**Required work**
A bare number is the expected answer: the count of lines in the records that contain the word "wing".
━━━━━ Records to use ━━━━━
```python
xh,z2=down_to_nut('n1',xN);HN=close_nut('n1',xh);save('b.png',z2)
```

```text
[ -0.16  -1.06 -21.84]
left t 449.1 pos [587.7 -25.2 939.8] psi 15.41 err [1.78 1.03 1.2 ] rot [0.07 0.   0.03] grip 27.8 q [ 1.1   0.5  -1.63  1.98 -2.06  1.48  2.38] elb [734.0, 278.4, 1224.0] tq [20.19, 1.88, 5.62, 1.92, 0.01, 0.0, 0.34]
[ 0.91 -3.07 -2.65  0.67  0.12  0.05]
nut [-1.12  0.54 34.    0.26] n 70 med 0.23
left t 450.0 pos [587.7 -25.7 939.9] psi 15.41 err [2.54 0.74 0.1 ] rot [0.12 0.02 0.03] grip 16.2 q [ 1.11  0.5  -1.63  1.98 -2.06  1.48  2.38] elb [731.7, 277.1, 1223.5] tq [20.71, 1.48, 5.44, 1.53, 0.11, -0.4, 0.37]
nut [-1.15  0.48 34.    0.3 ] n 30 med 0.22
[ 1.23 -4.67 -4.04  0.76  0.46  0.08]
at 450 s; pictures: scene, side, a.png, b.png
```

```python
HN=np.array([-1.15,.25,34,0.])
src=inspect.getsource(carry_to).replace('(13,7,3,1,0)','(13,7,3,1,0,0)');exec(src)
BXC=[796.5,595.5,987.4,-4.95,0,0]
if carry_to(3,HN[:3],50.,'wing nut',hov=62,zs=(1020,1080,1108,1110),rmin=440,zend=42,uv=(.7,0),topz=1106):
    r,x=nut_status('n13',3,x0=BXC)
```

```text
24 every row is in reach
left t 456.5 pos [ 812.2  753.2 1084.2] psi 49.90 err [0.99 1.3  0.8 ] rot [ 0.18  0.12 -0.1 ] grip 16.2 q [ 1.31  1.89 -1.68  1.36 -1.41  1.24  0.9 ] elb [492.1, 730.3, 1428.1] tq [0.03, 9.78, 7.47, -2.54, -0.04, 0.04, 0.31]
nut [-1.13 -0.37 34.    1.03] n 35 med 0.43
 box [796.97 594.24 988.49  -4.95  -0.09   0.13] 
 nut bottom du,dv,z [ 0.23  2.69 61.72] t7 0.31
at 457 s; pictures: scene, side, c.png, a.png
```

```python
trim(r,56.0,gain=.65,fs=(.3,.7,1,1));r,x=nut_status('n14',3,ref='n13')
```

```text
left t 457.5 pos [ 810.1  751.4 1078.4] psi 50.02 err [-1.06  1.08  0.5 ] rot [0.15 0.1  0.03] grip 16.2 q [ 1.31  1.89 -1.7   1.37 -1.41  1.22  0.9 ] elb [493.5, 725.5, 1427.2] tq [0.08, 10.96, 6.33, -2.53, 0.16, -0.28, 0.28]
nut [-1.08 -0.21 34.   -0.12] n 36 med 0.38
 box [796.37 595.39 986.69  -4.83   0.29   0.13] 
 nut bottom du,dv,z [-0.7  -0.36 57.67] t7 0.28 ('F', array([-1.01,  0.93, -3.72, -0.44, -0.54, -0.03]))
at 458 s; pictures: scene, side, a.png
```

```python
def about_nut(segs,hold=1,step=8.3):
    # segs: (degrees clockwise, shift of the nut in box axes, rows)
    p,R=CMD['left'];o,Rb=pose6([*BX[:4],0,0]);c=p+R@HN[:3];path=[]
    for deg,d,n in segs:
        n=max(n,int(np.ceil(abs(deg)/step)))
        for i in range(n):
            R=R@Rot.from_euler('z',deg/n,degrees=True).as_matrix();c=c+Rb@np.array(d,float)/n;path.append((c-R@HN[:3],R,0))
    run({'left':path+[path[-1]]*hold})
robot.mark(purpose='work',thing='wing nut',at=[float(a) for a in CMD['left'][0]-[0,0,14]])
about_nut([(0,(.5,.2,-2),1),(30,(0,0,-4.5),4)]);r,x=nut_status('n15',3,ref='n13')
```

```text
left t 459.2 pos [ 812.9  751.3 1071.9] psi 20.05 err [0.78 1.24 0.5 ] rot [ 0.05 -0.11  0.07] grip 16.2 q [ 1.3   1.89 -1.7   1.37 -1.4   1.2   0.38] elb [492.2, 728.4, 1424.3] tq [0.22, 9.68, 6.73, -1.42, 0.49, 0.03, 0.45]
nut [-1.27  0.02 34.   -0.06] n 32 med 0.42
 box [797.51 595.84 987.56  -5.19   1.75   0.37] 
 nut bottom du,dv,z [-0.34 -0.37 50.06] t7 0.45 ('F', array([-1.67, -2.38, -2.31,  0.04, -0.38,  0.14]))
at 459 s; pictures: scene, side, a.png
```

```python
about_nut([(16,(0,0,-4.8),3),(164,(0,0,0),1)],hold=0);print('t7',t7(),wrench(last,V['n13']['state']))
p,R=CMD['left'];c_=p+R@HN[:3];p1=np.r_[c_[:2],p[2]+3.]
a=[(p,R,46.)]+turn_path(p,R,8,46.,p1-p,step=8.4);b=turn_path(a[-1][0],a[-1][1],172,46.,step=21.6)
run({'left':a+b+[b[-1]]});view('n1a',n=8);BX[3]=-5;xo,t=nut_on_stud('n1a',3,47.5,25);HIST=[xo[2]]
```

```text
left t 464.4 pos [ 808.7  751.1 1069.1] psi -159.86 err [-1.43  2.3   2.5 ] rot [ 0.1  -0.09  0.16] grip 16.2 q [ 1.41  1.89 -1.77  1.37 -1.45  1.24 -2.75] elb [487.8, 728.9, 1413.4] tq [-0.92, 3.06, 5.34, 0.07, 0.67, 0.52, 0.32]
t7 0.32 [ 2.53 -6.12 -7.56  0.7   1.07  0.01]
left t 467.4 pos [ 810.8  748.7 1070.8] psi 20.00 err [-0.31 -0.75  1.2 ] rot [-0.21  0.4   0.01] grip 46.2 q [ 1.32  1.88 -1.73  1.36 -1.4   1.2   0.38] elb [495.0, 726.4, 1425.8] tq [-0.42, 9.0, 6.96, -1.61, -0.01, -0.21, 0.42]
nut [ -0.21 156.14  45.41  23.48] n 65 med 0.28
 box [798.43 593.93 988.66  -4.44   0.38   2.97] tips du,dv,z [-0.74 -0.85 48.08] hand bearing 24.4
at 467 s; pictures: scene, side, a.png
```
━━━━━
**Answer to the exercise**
2